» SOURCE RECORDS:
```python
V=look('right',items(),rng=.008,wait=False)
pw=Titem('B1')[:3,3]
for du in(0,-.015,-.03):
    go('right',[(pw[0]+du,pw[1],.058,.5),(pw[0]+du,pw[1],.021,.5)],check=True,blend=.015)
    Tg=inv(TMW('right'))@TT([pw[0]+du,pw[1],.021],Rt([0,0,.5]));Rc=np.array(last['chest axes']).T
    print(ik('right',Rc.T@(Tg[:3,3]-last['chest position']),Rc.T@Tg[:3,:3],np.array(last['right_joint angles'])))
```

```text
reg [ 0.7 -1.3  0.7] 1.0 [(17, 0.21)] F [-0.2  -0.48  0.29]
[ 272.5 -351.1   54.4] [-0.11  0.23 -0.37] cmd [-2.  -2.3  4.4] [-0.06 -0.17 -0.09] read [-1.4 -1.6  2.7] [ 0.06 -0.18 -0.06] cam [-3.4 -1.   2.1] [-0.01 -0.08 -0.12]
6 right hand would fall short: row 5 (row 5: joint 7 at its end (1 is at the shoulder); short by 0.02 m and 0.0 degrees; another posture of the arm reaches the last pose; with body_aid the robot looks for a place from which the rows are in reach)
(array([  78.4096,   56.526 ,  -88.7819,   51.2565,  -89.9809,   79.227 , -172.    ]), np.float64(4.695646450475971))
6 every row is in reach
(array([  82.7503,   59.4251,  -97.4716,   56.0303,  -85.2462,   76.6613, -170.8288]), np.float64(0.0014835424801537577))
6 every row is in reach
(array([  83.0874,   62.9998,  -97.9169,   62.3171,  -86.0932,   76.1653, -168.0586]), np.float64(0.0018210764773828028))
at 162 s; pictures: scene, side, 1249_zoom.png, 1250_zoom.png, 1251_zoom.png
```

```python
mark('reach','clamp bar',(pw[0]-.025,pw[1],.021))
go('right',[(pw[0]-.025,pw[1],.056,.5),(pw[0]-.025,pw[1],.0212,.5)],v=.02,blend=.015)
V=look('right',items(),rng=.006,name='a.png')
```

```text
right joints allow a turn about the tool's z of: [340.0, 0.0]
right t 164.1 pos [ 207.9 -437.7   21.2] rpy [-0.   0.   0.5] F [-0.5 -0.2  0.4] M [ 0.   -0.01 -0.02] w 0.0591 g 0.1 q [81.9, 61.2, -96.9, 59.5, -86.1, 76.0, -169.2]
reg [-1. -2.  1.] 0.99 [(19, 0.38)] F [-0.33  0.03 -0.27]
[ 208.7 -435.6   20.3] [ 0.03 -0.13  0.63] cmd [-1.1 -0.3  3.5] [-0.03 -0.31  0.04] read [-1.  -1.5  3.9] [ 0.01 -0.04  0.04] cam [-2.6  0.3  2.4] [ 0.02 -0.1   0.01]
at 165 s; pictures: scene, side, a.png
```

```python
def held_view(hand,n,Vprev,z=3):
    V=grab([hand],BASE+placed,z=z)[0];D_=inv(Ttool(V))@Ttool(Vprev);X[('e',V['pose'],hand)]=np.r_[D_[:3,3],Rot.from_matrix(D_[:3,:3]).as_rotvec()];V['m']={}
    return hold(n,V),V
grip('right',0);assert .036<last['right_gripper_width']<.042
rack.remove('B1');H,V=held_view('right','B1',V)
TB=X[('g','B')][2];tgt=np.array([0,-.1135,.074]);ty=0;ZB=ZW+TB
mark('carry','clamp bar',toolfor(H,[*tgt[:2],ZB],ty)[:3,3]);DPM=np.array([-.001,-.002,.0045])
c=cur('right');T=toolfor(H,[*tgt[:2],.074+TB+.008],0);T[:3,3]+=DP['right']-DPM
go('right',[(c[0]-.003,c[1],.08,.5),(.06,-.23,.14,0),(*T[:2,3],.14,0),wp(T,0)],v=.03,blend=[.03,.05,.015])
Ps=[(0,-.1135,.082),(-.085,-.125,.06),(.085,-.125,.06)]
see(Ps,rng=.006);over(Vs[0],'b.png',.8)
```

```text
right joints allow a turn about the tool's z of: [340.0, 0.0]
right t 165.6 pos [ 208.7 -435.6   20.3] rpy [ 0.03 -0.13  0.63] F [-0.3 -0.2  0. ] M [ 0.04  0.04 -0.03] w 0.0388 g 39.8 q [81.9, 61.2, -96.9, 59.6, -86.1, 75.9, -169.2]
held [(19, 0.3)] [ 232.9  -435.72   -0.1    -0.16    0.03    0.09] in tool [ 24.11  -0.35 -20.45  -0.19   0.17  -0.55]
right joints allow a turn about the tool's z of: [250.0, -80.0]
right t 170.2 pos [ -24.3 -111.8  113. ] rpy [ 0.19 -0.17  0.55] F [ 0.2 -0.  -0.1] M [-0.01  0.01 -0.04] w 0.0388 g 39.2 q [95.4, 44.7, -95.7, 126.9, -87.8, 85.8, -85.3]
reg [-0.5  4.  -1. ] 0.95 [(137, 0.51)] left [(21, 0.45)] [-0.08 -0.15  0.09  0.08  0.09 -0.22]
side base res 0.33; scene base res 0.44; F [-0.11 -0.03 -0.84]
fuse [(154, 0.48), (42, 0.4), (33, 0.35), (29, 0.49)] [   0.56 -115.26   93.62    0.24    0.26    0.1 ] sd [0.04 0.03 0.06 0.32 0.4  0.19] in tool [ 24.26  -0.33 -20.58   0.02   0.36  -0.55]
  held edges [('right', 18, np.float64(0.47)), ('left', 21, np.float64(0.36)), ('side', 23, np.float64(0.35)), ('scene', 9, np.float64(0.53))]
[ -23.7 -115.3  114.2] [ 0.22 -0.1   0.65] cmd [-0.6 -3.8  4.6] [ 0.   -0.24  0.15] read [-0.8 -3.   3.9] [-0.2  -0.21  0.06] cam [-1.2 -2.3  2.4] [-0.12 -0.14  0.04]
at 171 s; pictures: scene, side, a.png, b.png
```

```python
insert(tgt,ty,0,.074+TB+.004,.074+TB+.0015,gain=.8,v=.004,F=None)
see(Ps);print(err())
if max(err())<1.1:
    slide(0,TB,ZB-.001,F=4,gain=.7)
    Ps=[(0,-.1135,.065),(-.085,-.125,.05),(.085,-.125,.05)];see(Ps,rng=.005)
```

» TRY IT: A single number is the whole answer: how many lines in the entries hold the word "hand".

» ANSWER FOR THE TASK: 3